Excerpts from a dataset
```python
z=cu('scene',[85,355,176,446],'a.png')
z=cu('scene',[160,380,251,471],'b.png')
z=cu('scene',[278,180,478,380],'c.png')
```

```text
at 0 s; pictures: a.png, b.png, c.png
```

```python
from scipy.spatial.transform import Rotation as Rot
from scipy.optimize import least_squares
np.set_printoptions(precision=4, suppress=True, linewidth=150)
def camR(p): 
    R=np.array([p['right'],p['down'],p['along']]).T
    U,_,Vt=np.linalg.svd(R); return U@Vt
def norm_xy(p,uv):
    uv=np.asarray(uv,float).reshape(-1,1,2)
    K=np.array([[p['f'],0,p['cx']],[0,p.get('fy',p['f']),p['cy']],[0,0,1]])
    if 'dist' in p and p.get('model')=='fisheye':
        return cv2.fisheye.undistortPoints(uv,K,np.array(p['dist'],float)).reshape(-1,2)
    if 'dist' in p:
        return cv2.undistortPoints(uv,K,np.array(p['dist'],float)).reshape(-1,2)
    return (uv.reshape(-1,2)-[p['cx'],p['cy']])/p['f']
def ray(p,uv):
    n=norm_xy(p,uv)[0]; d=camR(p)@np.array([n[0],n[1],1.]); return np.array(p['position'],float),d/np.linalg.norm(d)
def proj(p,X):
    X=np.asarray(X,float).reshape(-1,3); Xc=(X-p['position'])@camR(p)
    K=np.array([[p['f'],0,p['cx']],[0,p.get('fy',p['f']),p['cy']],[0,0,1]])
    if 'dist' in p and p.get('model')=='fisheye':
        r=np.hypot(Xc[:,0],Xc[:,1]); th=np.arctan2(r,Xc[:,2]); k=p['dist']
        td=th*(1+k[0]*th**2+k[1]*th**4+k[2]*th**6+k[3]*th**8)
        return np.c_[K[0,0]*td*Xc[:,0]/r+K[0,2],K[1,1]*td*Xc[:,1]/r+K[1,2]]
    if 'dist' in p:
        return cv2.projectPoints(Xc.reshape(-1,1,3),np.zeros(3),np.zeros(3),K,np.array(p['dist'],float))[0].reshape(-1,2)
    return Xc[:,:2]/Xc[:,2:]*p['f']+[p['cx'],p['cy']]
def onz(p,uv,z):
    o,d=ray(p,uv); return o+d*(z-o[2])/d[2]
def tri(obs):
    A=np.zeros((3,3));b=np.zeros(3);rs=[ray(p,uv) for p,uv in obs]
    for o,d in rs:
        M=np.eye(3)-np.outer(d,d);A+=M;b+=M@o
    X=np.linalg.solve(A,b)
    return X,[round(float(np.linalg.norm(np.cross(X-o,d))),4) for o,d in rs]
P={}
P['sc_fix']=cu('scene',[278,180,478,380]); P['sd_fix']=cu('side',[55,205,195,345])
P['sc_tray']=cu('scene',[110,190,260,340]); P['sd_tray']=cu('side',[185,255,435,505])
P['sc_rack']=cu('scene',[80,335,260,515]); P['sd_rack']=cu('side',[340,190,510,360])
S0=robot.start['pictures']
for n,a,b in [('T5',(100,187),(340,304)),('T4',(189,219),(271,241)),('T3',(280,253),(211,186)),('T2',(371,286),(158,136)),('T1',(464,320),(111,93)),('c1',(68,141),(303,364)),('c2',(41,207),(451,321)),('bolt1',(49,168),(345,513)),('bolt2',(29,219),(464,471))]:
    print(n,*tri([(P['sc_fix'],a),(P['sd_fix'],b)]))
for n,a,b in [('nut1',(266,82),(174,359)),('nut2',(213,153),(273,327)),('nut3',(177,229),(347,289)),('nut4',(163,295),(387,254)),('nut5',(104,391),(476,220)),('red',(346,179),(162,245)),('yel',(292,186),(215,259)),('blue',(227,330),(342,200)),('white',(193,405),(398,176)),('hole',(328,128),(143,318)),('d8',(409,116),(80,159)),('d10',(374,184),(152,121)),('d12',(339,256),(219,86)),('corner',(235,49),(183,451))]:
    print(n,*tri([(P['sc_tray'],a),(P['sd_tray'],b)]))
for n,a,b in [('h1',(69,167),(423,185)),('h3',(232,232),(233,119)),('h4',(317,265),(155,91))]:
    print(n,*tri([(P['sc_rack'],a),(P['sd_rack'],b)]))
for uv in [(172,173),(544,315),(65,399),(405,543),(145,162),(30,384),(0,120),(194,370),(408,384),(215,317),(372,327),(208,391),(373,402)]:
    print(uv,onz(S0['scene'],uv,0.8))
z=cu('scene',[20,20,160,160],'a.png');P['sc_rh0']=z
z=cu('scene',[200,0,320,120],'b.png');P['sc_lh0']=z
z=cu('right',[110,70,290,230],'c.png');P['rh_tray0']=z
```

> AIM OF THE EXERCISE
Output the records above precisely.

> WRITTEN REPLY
```python
z=cu('scene',[85,355,176,446],'a.png')
z=cu('scene',[160,380,251,471],'b.png')
z=cu('scene',[278,180,478,380],'c.png')
```

```text
at 0 s; pictures: a.png, b.png, c.png
```

```python
from scipy.spatial.transform import Rotation as Rot
from scipy.optimize import least_squares
np.set_printoptions(precision=4, suppress=True, linewidth=150)
def camR(p): 
    R=np.array([p['right'],p['down'],p['along']]).T
    U,_,Vt=np.linalg.svd(R); return U@Vt
def norm_xy(p,uv):
    uv=np.asarray(uv,float).reshape(-1,1,2)
    K=np.array([[p['f'],0,p['cx']],[0,p.get('fy',p['f']),p['cy']],[0,0,1]])
    if 'dist' in p and p.get('model')=='fisheye':
        return cv2.fisheye.undistortPoints(uv,K,np.array(p['dist'],float)).reshape(-1,2)
    if 'dist' in p:
        return cv2.undistortPoints(uv,K,np.array(p['dist'],float)).reshape(-1,2)
    return (uv.reshape(-1,2)-[p['cx'],p['cy']])/p['f']
def ray(p,uv):
    n=norm_xy(p,uv)[0]; d=camR(p)@np.array([n[0],n[1],1.]); return np.array(p['position'],float),d/np.linalg.norm(d)
def proj(p,X):
    X=np.asarray(X,float).reshape(-1,3); Xc=(X-p['position'])@camR(p)
    K=np.array([[p['f'],0,p['cx']],[0,p.get('fy',p['f']),p['cy']],[0,0,1]])
    if 'dist' in p and p.get('model')=='fisheye':
        r=np.hypot(Xc[:,0],Xc[:,1]); th=np.arctan2(r,Xc[:,2]); k=p['dist']
        td=th*(1+k[0]*th**2+k[1]*th**4+k[2]*th**6+k[3]*th**8)
        return np.c_[K[0,0]*td*Xc[:,0]/r+K[0,2],K[1,1]*td*Xc[:,1]/r+K[1,2]]
    if 'dist' in p:
        return cv2.projectPoints(Xc.reshape(-1,1,3),np.zeros(3),np.zeros(3),K,np.array(p['dist'],float))[0].reshape(-1,2)
    return Xc[:,:2]/Xc[:,2:]*p['f']+[p['cx'],p['cy']]
def onz(p,uv,z):
    o,d=ray(p,uv); return o+d*(z-o[2])/d[2]
def tri(obs):
    A=np.zeros((3,3));b=np.zeros(3);rs=[ray(p,uv) for p,uv in obs]
    for o,d in rs:
        M=np.eye(3)-np.outer(d,d);A+=M;b+=M@o
    X=np.linalg.solve(A,b)
    return X,[round(float(np.linalg.norm(np.cross(X-o,d))),4) for o,d in rs]
P={}
P['sc_fix']=cu('scene',[278,180,478,380]); P['sd_fix']=cu('side',[55,205,195,345])
P['sc_tray']=cu('scene',[110,190,260,340]); P['sd_tray']=cu('side',[185,255,435,505])
P['sc_rack']=cu('scene',[80,335,260,515]); P['sd_rack']=cu('side',[340,190,510,360])
S0=robot.start['pictures']
for n,a,b in [('T5',(100,187),(340,304)),('T4',(189,219),(271,241)),('T3',(280,253),(211,186)),('T2',(371,286),(158,136)),('T1',(464,320),(111,93)),('c1',(68,141),(303,364)),('c2',(41,207),(451,321)),('bolt1',(49,168),(345,513)),('bolt2',(29,219),(464,471))]:
    print(n,*tri([(P['sc_fix'],a),(P['sd_fix'],b)]))
for n,a,b in [('nut1',(266,82),(174,359)),('nut2',(213,153),(273,327)),('nut3',(177,229),(347,289)),('nut4',(163,295),(387,254)),('nut5',(104,391),(476,220)),('red',(346,179),(162,245)),('yel',(292,186),(215,259)),('blue',(227,330),(342,200)),('white',(193,405),(398,176)),('hole',(328,128),(143,318)),('d8',(409,116),(80,159)),('d10',(374,184),(152,121)),('d12',(339,256),(219,86)),('corner',(235,49),(183,451))]:
    print(n,*tri([(P['sc_tray'],a),(P['sd_tray'],b)]))
for n,a,b in [('h1',(69,167),(423,185)),('h3',(232,232),(233,119)),('h4',(317,265),(155,91))]:
    print(n,*tri([(P['sc_rack'],a),(P['sd_rack'],b)]))
for uv in [(172,173),(544,315),(65,399),(405,543),(145,162),(30,384),(0,120),(194,370),(408,384),(215,317),(372,327),(208,391),(373,402)]:
    print(uv,onz(S0['scene'],uv,0.8))
z=cu('scene',[20,20,160,160],'a.png');P['sc_rh0']=z
z=cu('scene',[200,0,320,120],'b.png');P['sc_lh0']=z
z=cu('right',[110,70,290,230],'c.png');P['rh_tray0']=z
```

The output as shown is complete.